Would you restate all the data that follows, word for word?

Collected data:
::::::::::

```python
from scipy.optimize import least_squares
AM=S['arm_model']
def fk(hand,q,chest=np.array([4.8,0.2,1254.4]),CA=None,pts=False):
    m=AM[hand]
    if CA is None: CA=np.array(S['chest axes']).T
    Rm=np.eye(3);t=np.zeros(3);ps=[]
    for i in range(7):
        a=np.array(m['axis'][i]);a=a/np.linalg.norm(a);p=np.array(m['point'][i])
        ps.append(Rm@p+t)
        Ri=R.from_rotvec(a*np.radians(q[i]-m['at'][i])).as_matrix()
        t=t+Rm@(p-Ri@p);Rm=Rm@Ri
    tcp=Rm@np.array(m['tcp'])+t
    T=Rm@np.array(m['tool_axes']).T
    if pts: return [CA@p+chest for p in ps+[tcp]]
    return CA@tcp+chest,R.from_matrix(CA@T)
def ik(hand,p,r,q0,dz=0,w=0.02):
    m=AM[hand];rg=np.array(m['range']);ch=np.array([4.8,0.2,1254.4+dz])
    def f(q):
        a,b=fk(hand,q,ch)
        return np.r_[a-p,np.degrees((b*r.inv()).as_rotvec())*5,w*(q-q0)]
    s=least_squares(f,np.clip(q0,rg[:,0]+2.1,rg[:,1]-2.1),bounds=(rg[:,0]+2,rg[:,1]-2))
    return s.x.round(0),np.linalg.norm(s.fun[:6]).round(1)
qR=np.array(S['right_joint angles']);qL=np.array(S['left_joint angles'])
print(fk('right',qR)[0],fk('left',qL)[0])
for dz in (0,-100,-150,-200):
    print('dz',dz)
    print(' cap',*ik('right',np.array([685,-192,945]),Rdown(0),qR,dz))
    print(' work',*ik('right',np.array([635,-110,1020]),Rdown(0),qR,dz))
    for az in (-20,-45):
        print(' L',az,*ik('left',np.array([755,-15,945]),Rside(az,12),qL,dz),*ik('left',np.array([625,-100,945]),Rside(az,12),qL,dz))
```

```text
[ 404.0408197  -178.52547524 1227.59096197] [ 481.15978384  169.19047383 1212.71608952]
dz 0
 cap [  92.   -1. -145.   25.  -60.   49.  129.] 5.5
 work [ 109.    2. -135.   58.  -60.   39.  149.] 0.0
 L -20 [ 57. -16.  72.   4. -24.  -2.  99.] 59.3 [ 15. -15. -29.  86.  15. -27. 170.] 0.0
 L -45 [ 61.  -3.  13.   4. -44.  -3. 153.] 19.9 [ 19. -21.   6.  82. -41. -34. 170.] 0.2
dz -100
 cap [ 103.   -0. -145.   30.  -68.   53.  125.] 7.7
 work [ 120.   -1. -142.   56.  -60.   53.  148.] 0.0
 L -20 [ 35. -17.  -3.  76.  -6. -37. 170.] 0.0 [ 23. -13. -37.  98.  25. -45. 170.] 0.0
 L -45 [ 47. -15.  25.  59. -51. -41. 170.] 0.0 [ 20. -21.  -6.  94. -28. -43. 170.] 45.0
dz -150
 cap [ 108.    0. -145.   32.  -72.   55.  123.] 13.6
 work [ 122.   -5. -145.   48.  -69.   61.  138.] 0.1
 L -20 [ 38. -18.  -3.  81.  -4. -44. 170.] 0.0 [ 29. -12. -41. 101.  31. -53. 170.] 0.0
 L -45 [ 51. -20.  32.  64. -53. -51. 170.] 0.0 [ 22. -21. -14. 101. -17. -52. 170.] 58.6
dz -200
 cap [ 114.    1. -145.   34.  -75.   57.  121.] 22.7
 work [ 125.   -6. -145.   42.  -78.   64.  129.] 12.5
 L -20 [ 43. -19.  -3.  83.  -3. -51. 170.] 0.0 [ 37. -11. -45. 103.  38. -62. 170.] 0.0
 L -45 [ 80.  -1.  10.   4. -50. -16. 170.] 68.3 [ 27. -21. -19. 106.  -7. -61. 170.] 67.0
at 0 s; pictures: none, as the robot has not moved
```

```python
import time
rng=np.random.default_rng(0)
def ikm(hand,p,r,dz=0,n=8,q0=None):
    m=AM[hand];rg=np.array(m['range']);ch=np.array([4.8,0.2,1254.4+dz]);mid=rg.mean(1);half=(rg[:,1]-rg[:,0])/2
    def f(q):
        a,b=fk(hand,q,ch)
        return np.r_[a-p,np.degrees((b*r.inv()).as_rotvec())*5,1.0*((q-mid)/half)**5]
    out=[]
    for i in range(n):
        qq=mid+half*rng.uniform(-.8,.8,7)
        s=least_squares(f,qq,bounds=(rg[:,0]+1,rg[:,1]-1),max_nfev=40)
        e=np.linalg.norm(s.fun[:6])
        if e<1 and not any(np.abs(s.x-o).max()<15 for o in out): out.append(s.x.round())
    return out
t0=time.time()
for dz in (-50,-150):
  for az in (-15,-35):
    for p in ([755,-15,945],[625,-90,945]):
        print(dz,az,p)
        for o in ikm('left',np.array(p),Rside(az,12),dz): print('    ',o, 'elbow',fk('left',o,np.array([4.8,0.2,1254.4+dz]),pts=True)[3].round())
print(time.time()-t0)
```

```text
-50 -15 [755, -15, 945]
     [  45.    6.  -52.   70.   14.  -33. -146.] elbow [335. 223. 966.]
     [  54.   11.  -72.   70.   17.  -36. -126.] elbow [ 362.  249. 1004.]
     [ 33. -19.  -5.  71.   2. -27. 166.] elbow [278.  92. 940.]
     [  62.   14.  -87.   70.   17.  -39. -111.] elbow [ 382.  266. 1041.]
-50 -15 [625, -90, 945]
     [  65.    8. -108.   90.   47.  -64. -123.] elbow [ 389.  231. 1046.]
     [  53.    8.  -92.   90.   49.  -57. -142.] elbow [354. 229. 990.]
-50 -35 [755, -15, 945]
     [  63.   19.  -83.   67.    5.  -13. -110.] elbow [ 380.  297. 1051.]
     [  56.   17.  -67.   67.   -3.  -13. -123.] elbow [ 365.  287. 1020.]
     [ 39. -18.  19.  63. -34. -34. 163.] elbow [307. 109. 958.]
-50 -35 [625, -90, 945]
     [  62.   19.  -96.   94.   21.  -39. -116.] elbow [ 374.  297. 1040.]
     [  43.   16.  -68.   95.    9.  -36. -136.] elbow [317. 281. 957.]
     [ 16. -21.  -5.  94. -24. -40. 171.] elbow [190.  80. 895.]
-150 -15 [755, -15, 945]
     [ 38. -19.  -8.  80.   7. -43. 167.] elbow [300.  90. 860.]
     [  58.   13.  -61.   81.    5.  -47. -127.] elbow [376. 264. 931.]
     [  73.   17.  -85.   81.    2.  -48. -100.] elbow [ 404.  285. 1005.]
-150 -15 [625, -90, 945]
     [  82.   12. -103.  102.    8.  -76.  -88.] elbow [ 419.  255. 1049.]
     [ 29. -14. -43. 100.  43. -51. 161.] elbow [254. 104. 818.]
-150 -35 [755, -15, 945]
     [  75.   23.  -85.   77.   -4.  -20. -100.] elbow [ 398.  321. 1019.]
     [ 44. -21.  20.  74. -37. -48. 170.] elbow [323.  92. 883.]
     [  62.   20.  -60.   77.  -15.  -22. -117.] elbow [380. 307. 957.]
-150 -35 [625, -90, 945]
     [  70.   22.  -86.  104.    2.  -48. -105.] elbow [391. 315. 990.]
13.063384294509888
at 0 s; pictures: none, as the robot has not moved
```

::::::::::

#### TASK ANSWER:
```python
from scipy.optimize import least_squares
AM=S['arm_model']
def fk(hand,q,chest=np.array([4.8,0.2,1254.4]),CA=None,pts=False):
    m=AM[hand]
    if CA is None: CA=np.array(S['chest axes']).T
    Rm=np.eye(3);t=np.zeros(3);ps=[]
    for i in range(7):
        a=np.array(m['axis'][i]);a=a/np.linalg.norm(a);p=np.array(m['point'][i])
        ps.append(Rm@p+t)
        Ri=R.from_rotvec(a*np.radians(q[i]-m['at'][i])).as_matrix()
        t=t+Rm@(p-Ri@p);Rm=Rm@Ri
    tcp=Rm@np.array(m['tcp'])+t
    T=Rm@np.array(m['tool_axes']).T
    if pts: return [CA@p+chest for p in ps+[tcp]]
    return CA@tcp+chest,R.from_matrix(CA@T)
def ik(hand,p,r,q0,dz=0,w=0.02):
    m=AM[hand];rg=np.array(m['range']);ch=np.array([4.8,0.2,1254.4+dz])
    def f(q):
        a,b=fk(hand,q,ch)
        return np.r_[a-p,np.degrees((b*r.inv()).as_rotvec())*5,w*(q-q0)]
    s=least_squares(f,np.clip(q0,rg[:,0]+2.1,rg[:,1]-2.1),bounds=(rg[:,0]+2,rg[:,1]-2))
    return s.x.round(0),np.linalg.norm(s.fun[:6]).round(1)
qR=np.array(S['right_joint angles']);qL=np.array(S['left_joint angles'])
print(fk('right',qR)[0],fk('left',qL)[0])
for dz in (0,-100,-150,-200):
    print('dz',dz)
    print(' cap',*ik('right',np.array([685,-192,945]),Rdown(0),qR,dz))
    print(' work',*ik('right',np.array([635,-110,1020]),Rdown(0),qR,dz))
    for az in (-20,-45):
        print(' L',az,*ik('left',np.array([755,-15,945]),Rside(az,12),qL,dz),*ik('left',np.array([625,-100,945]),Rside(az,12),qL,dz))
```

```text
[ 404.0408197  -178.52547524 1227.59096197] [ 481.15978384  169.19047383 1212.71608952]
dz 0
 cap [  92.   -1. -145.   25.  -60.   49.  129.] 5.5
 work [ 109.    2. -135.   58.  -60.   39.  149.] 0.0
 L -20 [ 57. -16.  72.   4. -24.  -2.  99.] 59.3 [ 15. -15. -29.  86.  15. -27. 170.] 0.0
 L -45 [ 61.  -3.  13.   4. -44.  -3. 153.] 19.9 [ 19. -21.   6.  82. -41. -34. 170.] 0.2
dz -100
 cap [ 103.   -0. -145.   30.  -68.   53.  125.] 7.7
 work [ 120.   -1. -142.   56.  -60.   53.  148.] 0.0
 L -20 [ 35. -17.  -3.  76.  -6. -37. 170.] 0.0 [ 23. -13. -37.  98.  25. -45. 170.] 0.0
 L -45 [ 47. -15.  25.  59. -51. -41. 170.] 0.0 [ 20. -21.  -6.  94. -28. -43. 170.] 45.0
dz -150
 cap [ 108.    0. -145.   32.  -72.   55.  123.] 13.6
 work [ 122.   -5. -145.   48.  -69.   61.  138.] 0.1
 L -20 [ 38. -18.  -3.  81.  -4. -44. 170.] 0.0 [ 29. -12. -41. 101.  31. -53. 170.] 0.0
 L -45 [ 51. -20.  32.  64. -53. -51. 170.] 0.0 [ 22. -21. -14. 101. -17. -52. 170.] 58.6
dz -200
 cap [ 114.    1. -145.   34.  -75.   57.  121.] 22.7
 work [ 125.   -6. -145.   42.  -78.   64.  129.] 12.5
 L -20 [ 43. -19.  -3.  83.  -3. -51. 170.] 0.0 [ 37. -11. -45. 103.  38. -62. 170.] 0.0
 L -45 [ 80.  -1.  10.   4. -50. -16. 170.] 68.3 [ 27. -21. -19. 106.  -7. -61. 170.] 67.0
at 0 s; pictures: none, as the robot has not moved
```

```python
import time
rng=np.random.default_rng(0)
def ikm(hand,p,r,dz=0,n=8,q0=None):
    m=AM[hand];rg=np.array(m['range']);ch=np.array([4.8,0.2,1254.4+dz]);mid=rg.mean(1);half=(rg[:,1]-rg[:,0])/2
    def f(q):
        a,b=fk(hand,q,ch)
        return np.r_[a-p,np.degrees((b*r.inv()).as_rotvec())*5,1.0*((q-mid)/half)**5]
    out=[]
    for i in range(n):
        qq=mid+half*rng.uniform(-.8,.8,7)
        s=least_squares(f,qq,bounds=(rg[:,0]+1,rg[:,1]-1),max_nfev=40)
        e=np.linalg.norm(s.fun[:6])
        if e<1 and not any(np.abs(s.x-o).max()<15 for o in out): out.append(s.x.round())
    return out
t0=time.time()
for dz in (-50,-150):
  for az in (-15,-35):
    for p in ([755,-15,945],[625,-90,945]):
        print(dz,az,p)
        for o in ikm('left',np.array(p),Rside(az,12),dz): print('    ',o, 'elbow',fk('left',o,np.array([4.8,0.2,1254.4+dz]),pts=True)[3].round())
print(time.time()-t0)
```

```text
-50 -15 [755, -15, 945]
     [  45.    6.  -52.   70.   14.  -33. -146.] elbow [335. 223. 966.]
     [  54.   11.  -72.   70.   17.  -36. -126.] elbow [ 362.  249. 1004.]
     [ 33. -19.  -5.  71.   2. -27. 166.] elbow [278.  92. 940.]
     [  62.   14.  -87.   70.   17.  -39. -111.] elbow [ 382.  266. 1041.]
-50 -15 [625, -90, 945]
     [  65.    8. -108.   90.   47.  -64. -123.] elbow [ 389.  231. 1046.]
     [  53.    8.  -92.   90.   49.  -57. -142.] elbow [354. 229. 990.]
-50 -35 [755, -15, 945]
     [  63.   19.  -83.   67.    5.  -13. -110.] elbow [ 380.  297. 1051.]
     [  56.   17.  -67.   67.   -3.  -13. -123.] elbow [ 365.  287. 1020.]
     [ 39. -18.  19.  63. -34. -34. 163.] elbow [307. 109. 958.]
-50 -35 [625, -90, 945]
     [  62.   19.  -96.   94.   21.  -39. -116.] elbow [ 374.  297. 1040.]
     [  43.   16.  -68.   95.    9.  -36. -136.] elbow [317. 281. 957.]
     [ 16. -21.  -5.  94. -24. -40. 171.] elbow [190.  80. 895.]
-150 -15 [755, -15, 945]
     [ 38. -19.  -8.  80.   7. -43. 167.] elbow [300.  90. 860.]
     [  58.   13.  -61.   81.    5.  -47. -127.] elbow [376. 264. 931.]
     [  73.   17.  -85.   81.    2.  -48. -100.] elbow [ 404.  285. 1005.]
-150 -15 [625, -90, 945]
     [  82.   12. -103.  102.    8.  -76.  -88.] elbow [ 419.  255. 1049.]
     [ 29. -14. -43. 100.  43. -51. 161.] elbow [254. 104. 818.]
-150 -35 [755, -15, 945]
     [  75.   23.  -85.   77.   -4.  -20. -100.] elbow [ 398.  321. 1019.]
     [ 44. -21.  20.  74. -37. -48. 170.] elbow [323.  92. 883.]
     [  62.   20.  -60.   77.  -15.  -22. -117.] elbow [380. 307. 957.]
-150 -35 [625, -90, 945]
     [  70.   22.  -86.  104.    2.  -48. -105.] elbow [391. 315. 990.]
13.063384294509888
at 0 s; pictures: none, as the robot has not moved
```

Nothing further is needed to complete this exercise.